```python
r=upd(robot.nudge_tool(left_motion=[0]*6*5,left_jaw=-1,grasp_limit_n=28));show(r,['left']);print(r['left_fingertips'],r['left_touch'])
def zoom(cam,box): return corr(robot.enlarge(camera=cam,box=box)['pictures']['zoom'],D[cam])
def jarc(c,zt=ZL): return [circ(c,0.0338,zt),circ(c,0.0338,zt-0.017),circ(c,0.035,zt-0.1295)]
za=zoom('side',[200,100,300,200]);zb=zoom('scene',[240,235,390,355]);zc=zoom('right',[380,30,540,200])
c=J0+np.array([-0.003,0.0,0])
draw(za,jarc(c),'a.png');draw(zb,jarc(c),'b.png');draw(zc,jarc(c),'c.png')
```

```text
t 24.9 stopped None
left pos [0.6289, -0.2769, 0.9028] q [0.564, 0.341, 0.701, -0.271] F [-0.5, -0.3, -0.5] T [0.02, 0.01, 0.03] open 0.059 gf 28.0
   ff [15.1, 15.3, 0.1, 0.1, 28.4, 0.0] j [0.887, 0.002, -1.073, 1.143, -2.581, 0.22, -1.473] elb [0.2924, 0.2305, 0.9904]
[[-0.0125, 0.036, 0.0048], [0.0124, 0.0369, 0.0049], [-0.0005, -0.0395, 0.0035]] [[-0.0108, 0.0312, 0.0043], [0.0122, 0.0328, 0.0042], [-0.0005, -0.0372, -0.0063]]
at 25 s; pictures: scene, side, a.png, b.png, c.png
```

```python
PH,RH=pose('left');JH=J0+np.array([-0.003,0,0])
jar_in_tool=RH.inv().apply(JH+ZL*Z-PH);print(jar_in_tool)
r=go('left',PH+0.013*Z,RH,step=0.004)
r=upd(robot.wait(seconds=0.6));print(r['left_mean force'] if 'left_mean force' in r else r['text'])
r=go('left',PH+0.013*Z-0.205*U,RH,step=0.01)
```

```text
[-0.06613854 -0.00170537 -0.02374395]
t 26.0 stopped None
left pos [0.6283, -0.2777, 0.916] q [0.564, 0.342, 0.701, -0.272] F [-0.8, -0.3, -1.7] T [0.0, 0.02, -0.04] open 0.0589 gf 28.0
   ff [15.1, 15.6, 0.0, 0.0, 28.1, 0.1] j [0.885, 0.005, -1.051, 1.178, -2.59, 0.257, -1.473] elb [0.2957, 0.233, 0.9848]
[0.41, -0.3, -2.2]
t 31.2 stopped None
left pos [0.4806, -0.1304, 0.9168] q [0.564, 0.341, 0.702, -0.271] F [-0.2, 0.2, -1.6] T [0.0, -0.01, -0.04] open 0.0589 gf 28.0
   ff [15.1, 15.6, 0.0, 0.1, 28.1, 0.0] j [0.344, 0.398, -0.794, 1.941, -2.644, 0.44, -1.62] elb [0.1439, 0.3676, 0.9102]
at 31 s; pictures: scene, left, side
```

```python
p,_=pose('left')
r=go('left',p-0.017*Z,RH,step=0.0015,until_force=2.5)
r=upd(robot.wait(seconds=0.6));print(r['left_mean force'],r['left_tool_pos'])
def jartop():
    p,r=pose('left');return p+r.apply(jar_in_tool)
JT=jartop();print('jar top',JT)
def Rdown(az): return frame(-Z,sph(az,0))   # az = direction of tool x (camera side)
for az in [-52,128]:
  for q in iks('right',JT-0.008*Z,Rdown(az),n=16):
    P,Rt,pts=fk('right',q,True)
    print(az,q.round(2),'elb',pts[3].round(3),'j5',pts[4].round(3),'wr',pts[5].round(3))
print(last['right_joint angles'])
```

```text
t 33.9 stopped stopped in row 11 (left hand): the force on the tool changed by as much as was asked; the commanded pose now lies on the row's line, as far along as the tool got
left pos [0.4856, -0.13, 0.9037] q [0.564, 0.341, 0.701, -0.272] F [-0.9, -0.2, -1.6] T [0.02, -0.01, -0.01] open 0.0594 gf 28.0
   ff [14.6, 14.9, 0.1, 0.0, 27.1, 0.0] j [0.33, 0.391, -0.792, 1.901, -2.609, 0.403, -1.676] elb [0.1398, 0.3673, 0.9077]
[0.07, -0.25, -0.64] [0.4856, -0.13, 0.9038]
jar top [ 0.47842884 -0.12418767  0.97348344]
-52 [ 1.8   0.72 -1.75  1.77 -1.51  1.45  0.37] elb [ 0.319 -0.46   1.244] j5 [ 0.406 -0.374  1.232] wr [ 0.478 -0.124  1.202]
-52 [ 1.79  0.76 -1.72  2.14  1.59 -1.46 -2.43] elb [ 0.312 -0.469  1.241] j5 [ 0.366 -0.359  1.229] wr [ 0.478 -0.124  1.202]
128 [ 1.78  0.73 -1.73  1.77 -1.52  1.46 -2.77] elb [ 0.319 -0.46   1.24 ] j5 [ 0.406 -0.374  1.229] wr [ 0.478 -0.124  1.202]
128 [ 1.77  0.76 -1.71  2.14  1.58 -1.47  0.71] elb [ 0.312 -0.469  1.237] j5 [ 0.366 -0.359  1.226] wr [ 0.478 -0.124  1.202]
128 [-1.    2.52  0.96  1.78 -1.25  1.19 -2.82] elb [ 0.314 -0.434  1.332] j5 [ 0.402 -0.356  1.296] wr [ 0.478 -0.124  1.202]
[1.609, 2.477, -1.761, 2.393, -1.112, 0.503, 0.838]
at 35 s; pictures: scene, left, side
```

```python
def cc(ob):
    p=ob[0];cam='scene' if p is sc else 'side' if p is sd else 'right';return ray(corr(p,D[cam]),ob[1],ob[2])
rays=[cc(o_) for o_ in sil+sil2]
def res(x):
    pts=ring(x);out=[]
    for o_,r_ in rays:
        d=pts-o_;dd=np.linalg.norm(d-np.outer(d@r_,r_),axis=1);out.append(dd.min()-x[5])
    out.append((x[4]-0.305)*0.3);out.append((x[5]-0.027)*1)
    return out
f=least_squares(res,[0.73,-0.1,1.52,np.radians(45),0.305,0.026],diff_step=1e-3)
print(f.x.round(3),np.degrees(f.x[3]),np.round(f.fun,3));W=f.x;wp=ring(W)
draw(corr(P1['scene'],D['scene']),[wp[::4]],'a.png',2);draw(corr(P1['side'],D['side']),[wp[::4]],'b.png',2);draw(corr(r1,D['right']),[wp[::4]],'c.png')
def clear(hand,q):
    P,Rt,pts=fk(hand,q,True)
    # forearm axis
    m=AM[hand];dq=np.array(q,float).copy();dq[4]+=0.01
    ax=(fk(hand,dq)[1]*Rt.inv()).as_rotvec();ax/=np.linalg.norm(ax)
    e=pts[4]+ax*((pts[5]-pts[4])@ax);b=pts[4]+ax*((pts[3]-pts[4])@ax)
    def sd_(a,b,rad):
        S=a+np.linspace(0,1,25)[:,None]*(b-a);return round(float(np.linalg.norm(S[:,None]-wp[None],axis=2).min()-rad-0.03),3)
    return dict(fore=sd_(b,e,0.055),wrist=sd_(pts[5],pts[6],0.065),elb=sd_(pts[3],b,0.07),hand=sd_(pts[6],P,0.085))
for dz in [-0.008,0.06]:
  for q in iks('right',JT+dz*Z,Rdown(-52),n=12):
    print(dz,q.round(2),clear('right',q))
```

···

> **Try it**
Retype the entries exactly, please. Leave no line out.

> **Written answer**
```python
r=upd(robot.nudge_tool(left_motion=[0]*6*5,left_jaw=-1,grasp_limit_n=28));show(r,['left']);print(r['left_fingertips'],r['left_touch'])
def zoom(cam,box): return corr(robot.enlarge(camera=cam,box=box)['pictures']['zoom'],D[cam])
def jarc(c,zt=ZL): return [circ(c,0.0338,zt),circ(c,0.0338,zt-0.017),circ(c,0.035,zt-0.1295)]
za=zoom('side',[200,100,300,200]);zb=zoom('scene',[240,235,390,355]);zc=zoom('right',[380,30,540,200])
c=J0+np.array([-0.003,0.0,0])
draw(za,jarc(c),'a.png');draw(zb,jarc(c),'b.png');draw(zc,jarc(c),'c.png')
```

```text
t 24.9 stopped None
left pos [0.6289, -0.2769, 0.9028] q [0.564, 0.341, 0.701, -0.271] F [-0.5, -0.3, -0.5] T [0.02, 0.01, 0.03] open 0.059 gf 28.0
   ff [15.1, 15.3, 0.1, 0.1, 28.4, 0.0] j [0.887, 0.002, -1.073, 1.143, -2.581, 0.22, -1.473] elb [0.2924, 0.2305, 0.9904]
[[-0.0125, 0.036, 0.0048], [0.0124, 0.0369, 0.0049], [-0.0005, -0.0395, 0.0035]] [[-0.0108, 0.0312, 0.0043], [0.0122, 0.0328, 0.0042], [-0.0005, -0.0372, -0.0063]]
at 25 s; pictures: scene, side, a.png, b.png, c.png
```

```python
PH,RH=pose('left');JH=J0+np.array([-0.003,0,0])
jar_in_tool=RH.inv().apply(JH+ZL*Z-PH);print(jar_in_tool)
r=go('left',PH+0.013*Z,RH,step=0.004)
r=upd(robot.wait(seconds=0.6));print(r['left_mean force'] if 'left_mean force' in r else r['text'])
r=go('left',PH+0.013*Z-0.205*U,RH,step=0.01)
```

```text
[-0.06613854 -0.00170537 -0.02374395]
t 26.0 stopped None
left pos [0.6283, -0.2777, 0.916] q [0.564, 0.342, 0.701, -0.272] F [-0.8, -0.3, -1.7] T [0.0, 0.02, -0.04] open 0.0589 gf 28.0
   ff [15.1, 15.6, 0.0, 0.0, 28.1, 0.1] j [0.885, 0.005, -1.051, 1.178, -2.59, 0.257, -1.473] elb [0.2957, 0.233, 0.9848]
[0.41, -0.3, -2.2]
t 31.2 stopped None
left pos [0.4806, -0.1304, 0.9168] q [0.564, 0.341, 0.702, -0.271] F [-0.2, 0.2, -1.6] T [0.0, -0.01, -0.04] open 0.0589 gf 28.0
   ff [15.1, 15.6, 0.0, 0.1, 28.1, 0.0] j [0.344, 0.398, -0.794, 1.941, -2.644, 0.44, -1.62] elb [0.1439, 0.3676, 0.9102]
at 31 s; pictures: scene, left, side
```

```python
p,_=pose('left')
r=go('left',p-0.017*Z,RH,step=0.0015,until_force=2.5)
r=upd(robot.wait(seconds=0.6));print(r['left_mean force'],r['left_tool_pos'])
def jartop():
    p,r=pose('left');return p+r.apply(jar_in_tool)
JT=jartop();print('jar top',JT)
def Rdown(az): return frame(-Z,sph(az,0))   # az = direction of tool x (camera side)
for az in [-52,128]:
  for q in iks('right',JT-0.008*Z,Rdown(az),n=16):
    P,Rt,pts=fk('right',q,True)
    print(az,q.round(2),'elb',pts[3].round(3),'j5',pts[4].round(3),'wr',pts[5].round(3))
print(last['right_joint angles'])
```

```text
t 33.9 stopped stopped in row 11 (left hand): the force on the tool changed by as much as was asked; the commanded pose now lies on the row's line, as far along as the tool got
left pos [0.4856, -0.13, 0.9037] q [0.564, 0.341, 0.701, -0.272] F [-0.9, -0.2, -1.6] T [0.02, -0.01, -0.01] open 0.0594 gf 28.0
   ff [14.6, 14.9, 0.1, 0.0, 27.1, 0.0] j [0.33, 0.391, -0.792, 1.901, -2.609, 0.403, -1.676] elb [0.1398, 0.3673, 0.9077]
[0.07, -0.25, -0.64] [0.4856, -0.13, 0.9038]
jar top [ 0.47842884 -0.12418767  0.97348344]
-52 [ 1.8   0.72 -1.75  1.77 -1.51  1.45  0.37] elb [ 0.319 -0.46   1.244] j5 [ 0.406 -0.374  1.232] wr [ 0.478 -0.124  1.202]
-52 [ 1.79  0.76 -1.72  2.14  1.59 -1.46 -2.43] elb [ 0.312 -0.469  1.241] j5 [ 0.366 -0.359  1.229] wr [ 0.478 -0.124  1.202]
128 [ 1.78  0.73 -1.73  1.77 -1.52  1.46 -2.77] elb [ 0.319 -0.46   1.24 ] j5 [ 0.406 -0.374  1.229] wr [ 0.478 -0.124  1.202]
128 [ 1.77  0.76 -1.71  2.14  1.58 -1.47  0.71] elb [ 0.312 -0.469  1.237] j5 [ 0.366 -0.359  1.226] wr [ 0.478 -0.124  1.202]
128 [-1.    2.52  0.96  1.78 -1.25  1.19 -2.82] elb [ 0.314 -0.434  1.332] j5 [ 0.402 -0.356  1.296] wr [ 0.478 -0.124  1.202]
[1.609, 2.477, -1.761, 2.393, -1.112, 0.503, 0.838]
at 35 s; pictures: scene, left, side
```

```python
def cc(ob):
    p=ob[0];cam='scene' if p is sc else 'side' if p is sd else 'right';return ray(corr(p,D[cam]),ob[1],ob[2])
rays=[cc(o_) for o_ in sil+sil2]
def res(x):
    pts=ring(x);out=[]
    for o_,r_ in rays:
        d=pts-o_;dd=np.linalg.norm(d-np.outer(d@r_,r_),axis=1);out.append(dd.min()-x[5])
    out.append((x[4]-0.305)*0.3);out.append((x[5]-0.027)*1)
    return out
f=least_squares(res,[0.73,-0.1,1.52,np.radians(45),0.305,0.026],diff_step=1e-3)
print(f.x.round(3),np.degrees(f.x[3]),np.round(f.fun,3));W=f.x;wp=ring(W)
draw(corr(P1['scene'],D['scene']),[wp[::4]],'a.png',2);draw(corr(P1['side'],D['side']),[wp[::4]],'b.png',2);draw(corr(r1,D['right']),[wp[::4]],'c.png')
def clear(hand,q):
    P,Rt,pts=fk(hand,q,True)
    # forearm axis
    m=AM[hand];dq=np.array(q,float).copy();dq[4]+=0.01
    ax=(fk(hand,dq)[1]*Rt.inv()).as_rotvec();ax/=np.linalg.norm(ax)
    e=pts[4]+ax*((pts[5]-pts[4])@ax);b=pts[4]+ax*((pts[3]-pts[4])@ax)
    def sd_(a,b,rad):
        S=a+np.linspace(0,1,25)[:,None]*(b-a);return round(float(np.linalg.norm(S[:,None]-wp[None],axis=2).min()-rad-0.03),3)
    return dict(fore=sd_(b,e,0.055),wrist=sd_(pts[5],pts[6],0.065),elb=sd_(pts[3],b,0.07),hand=sd_(pts[6],P,0.085))
for dz in [-0.008,0.06]:
  for q in iks('right',JT+dz*Z,Rdown(-52),n=12):
    print(dz,q.round(2),clear('right',q))
```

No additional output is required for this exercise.